Systematic exploration of minimum energy conical intersection structures near the Franck-Condon region.

Locating accessible conical intersections (CIs), especially minimum energy CI (MECI) structures, near the Franck-Condon (FC) region is one of the most important tasks in theoretical analyses of photoreactions. Many MECIs may exist around a FC point in molecules with many vibrational degrees of freedom. Usually, MECIs are optimized one by one starting from arbitrary chosen initial structures. In order to eliminate the arbitrariness, we have developed automated MECI search methods. In this paper, a new approach is described. It combines the seam model function approach with the recently proposed single-component artificial force induced reaction method. Starting from a FC point, the present method finds MECIs systematically. It requires neither a Hessian nor a derivative coupling vector.
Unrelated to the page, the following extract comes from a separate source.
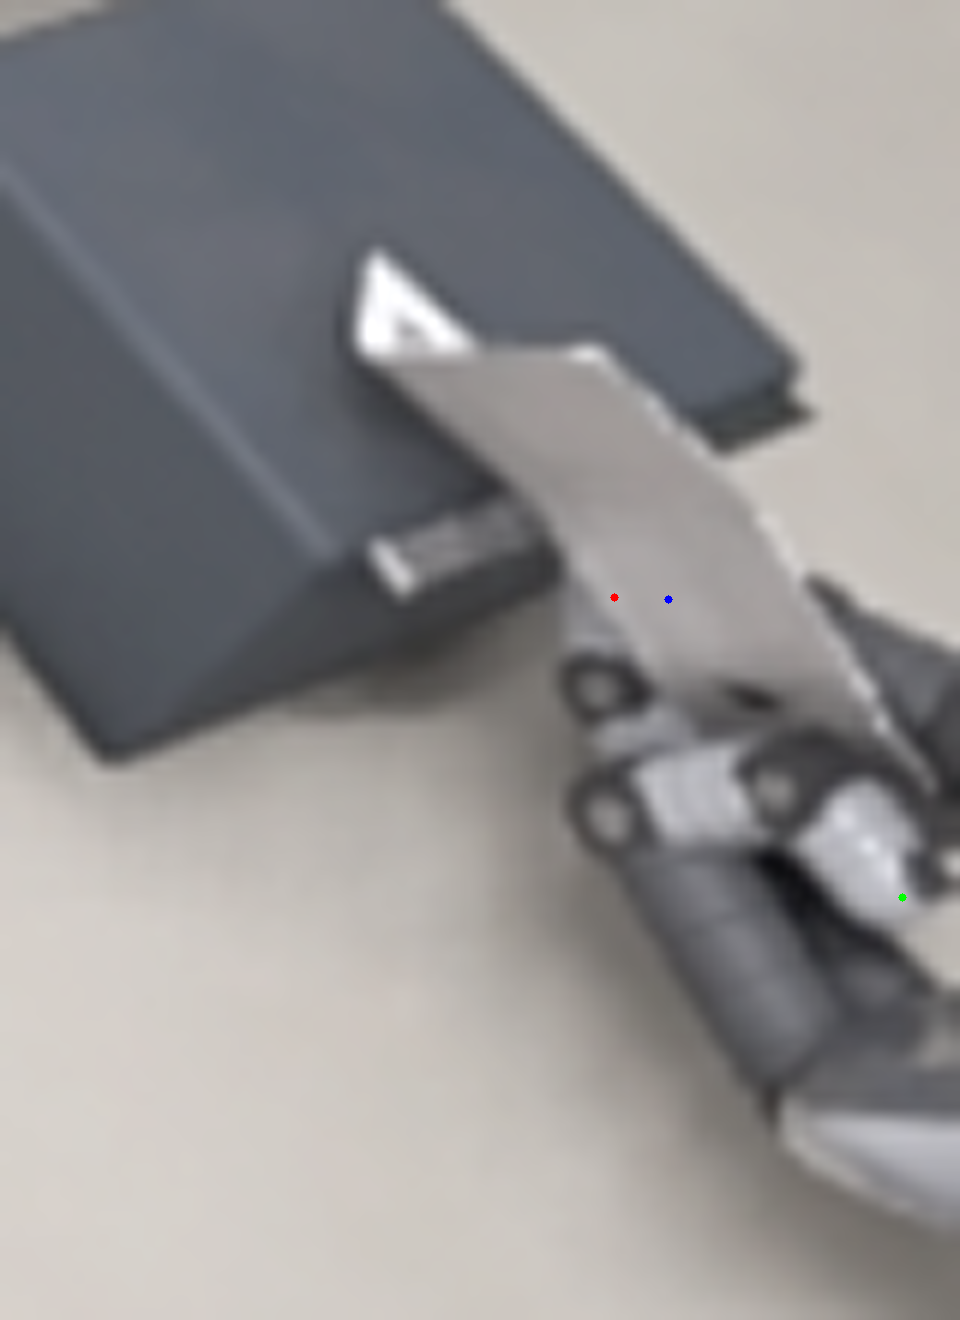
In an example of the automated search, the spin-flip TDDFT was employed as an efficient electronic structure calculation method, which, together with an automated algorithm to recognize proper electronic states, allowed for evaluation of energy and gradient in a black-box fashion. The present approach was tested with trans- and cis-1,3-butadiene, thymine, and coumarin molecules. The usefulness of the present approach was demonstrated by comparing obtained MECIs with those in the literature. It is hoped that the present technique will be useful in exploration of unknown photoreaction pathways.